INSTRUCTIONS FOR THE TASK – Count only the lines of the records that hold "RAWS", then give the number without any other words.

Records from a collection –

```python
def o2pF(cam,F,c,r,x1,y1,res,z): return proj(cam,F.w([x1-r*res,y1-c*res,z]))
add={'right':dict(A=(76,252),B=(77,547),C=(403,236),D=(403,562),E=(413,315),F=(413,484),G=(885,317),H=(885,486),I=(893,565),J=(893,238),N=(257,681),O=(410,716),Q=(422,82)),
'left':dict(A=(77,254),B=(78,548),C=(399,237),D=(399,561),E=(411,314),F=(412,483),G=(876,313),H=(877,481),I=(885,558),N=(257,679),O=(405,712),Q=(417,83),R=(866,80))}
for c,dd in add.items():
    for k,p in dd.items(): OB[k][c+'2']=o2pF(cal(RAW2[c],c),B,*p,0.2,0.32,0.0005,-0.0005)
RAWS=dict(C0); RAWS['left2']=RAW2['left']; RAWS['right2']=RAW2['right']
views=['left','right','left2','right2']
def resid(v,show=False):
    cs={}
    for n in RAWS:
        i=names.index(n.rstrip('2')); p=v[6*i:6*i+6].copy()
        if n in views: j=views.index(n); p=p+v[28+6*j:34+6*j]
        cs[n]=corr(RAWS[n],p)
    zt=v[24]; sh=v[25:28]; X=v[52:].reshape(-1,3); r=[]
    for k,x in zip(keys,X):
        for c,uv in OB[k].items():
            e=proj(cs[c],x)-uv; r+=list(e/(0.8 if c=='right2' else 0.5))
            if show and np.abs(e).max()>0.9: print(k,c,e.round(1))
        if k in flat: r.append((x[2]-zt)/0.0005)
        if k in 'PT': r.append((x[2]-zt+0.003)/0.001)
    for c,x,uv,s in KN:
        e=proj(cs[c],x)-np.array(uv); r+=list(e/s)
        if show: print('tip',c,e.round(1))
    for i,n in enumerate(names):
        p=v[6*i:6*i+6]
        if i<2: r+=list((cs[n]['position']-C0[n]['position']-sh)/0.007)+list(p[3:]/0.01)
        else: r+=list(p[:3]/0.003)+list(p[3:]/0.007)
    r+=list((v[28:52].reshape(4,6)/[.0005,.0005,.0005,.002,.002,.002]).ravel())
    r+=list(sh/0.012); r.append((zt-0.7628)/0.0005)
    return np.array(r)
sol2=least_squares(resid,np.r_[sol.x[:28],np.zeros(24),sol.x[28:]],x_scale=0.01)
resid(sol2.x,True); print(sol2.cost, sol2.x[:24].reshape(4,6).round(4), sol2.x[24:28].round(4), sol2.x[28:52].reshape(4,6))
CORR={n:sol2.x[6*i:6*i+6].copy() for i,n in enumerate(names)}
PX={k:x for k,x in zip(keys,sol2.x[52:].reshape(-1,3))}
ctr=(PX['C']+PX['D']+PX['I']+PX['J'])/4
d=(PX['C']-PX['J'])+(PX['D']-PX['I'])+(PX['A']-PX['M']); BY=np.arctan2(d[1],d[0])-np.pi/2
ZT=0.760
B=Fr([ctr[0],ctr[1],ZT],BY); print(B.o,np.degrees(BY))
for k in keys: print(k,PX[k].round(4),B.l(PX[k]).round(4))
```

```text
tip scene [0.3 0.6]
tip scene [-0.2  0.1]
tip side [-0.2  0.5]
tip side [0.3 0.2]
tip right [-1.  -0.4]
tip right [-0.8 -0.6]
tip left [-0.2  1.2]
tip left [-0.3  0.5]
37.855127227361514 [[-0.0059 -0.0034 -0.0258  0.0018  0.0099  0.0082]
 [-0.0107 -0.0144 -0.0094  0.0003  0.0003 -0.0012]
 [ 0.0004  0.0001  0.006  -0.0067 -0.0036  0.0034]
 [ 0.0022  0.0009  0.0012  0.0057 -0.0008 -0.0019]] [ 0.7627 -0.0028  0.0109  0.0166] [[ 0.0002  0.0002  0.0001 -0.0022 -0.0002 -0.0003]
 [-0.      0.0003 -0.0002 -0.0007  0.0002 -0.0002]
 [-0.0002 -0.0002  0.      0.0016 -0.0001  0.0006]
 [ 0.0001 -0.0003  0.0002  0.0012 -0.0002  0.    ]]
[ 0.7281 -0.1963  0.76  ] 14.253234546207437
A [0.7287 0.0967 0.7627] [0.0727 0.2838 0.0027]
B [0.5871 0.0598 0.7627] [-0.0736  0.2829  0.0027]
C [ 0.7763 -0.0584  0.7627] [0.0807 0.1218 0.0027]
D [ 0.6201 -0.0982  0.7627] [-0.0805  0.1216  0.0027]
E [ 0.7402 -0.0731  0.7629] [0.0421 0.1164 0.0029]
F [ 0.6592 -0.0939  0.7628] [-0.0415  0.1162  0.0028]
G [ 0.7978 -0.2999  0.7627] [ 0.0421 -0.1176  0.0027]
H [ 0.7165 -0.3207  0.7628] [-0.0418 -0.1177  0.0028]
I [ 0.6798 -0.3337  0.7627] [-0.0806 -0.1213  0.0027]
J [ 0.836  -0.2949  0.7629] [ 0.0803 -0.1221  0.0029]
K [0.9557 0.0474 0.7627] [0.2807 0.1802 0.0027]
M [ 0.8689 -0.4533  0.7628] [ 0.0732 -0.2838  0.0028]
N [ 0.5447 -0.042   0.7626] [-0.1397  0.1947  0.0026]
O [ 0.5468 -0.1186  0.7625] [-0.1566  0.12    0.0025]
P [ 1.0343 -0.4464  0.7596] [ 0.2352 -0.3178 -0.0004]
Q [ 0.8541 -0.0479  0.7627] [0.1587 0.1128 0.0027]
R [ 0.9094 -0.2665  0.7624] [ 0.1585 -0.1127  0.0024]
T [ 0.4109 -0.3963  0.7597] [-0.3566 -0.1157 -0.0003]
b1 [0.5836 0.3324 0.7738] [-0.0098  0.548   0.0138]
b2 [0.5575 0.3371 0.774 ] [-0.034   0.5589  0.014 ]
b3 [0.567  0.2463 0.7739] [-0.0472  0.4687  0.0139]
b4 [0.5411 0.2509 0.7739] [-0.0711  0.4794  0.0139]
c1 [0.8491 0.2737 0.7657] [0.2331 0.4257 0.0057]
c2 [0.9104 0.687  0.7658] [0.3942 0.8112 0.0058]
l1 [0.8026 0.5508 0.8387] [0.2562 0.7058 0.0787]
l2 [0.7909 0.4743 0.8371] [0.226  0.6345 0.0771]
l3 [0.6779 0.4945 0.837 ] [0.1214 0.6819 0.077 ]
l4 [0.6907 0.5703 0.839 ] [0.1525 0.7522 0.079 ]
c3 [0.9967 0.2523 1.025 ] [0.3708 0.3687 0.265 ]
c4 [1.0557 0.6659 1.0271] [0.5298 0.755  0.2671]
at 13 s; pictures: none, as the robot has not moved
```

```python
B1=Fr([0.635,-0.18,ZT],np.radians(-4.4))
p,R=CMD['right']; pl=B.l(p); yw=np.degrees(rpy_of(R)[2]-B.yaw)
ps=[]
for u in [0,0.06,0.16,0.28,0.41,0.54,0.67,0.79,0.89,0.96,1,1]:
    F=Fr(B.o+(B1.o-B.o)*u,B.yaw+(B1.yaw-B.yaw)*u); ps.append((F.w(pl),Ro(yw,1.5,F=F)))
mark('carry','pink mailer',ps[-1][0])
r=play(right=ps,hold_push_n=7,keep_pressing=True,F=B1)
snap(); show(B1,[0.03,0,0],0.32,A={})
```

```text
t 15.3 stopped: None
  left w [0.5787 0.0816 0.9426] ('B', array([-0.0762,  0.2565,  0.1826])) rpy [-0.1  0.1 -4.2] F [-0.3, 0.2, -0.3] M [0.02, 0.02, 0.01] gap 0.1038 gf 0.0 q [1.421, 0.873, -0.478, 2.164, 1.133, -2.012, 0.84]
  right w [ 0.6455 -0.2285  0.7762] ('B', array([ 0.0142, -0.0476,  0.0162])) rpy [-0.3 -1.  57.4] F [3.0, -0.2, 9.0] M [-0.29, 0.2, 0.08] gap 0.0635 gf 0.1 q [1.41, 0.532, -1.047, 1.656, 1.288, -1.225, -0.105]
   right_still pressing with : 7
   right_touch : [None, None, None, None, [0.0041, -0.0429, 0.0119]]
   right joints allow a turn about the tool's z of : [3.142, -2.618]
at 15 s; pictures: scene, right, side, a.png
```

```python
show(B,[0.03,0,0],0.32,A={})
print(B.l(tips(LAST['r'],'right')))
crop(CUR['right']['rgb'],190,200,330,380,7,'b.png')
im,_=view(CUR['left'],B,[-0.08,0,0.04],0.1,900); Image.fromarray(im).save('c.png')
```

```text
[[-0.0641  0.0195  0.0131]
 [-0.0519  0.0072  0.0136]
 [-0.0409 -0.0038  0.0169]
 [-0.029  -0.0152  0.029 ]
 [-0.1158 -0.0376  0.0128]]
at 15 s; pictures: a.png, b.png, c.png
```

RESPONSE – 3